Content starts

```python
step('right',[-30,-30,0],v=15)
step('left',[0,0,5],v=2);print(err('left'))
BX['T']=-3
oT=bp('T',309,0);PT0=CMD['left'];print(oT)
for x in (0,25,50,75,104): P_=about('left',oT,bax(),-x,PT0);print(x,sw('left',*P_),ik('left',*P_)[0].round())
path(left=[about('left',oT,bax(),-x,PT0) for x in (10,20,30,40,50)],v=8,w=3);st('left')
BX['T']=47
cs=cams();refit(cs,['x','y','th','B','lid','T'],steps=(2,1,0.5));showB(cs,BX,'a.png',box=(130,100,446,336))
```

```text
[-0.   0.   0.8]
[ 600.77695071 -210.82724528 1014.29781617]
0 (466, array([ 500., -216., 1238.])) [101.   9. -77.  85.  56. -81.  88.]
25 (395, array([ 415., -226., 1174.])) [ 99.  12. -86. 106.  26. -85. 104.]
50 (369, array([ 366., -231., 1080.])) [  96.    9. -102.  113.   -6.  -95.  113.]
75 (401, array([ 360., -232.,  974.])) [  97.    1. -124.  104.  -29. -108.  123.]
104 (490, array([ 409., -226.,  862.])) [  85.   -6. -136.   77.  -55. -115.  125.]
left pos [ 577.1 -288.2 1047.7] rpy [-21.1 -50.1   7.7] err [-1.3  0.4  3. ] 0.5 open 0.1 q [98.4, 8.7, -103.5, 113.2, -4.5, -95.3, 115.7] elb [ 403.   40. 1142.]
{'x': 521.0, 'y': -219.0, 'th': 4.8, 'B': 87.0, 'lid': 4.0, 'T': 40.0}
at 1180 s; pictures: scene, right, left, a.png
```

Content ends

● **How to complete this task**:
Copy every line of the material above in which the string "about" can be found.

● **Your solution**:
for x in (0,25,50,75,104): P_=about('left',oT,bax(),-x,PT0);print(x,sw('left',*P_),ik('left',*P_)[0].round())
path(left=[about('left',oT,bax(),-x,PT0) for x in (10,20,30,40,50)],v=8,w=3);st('left')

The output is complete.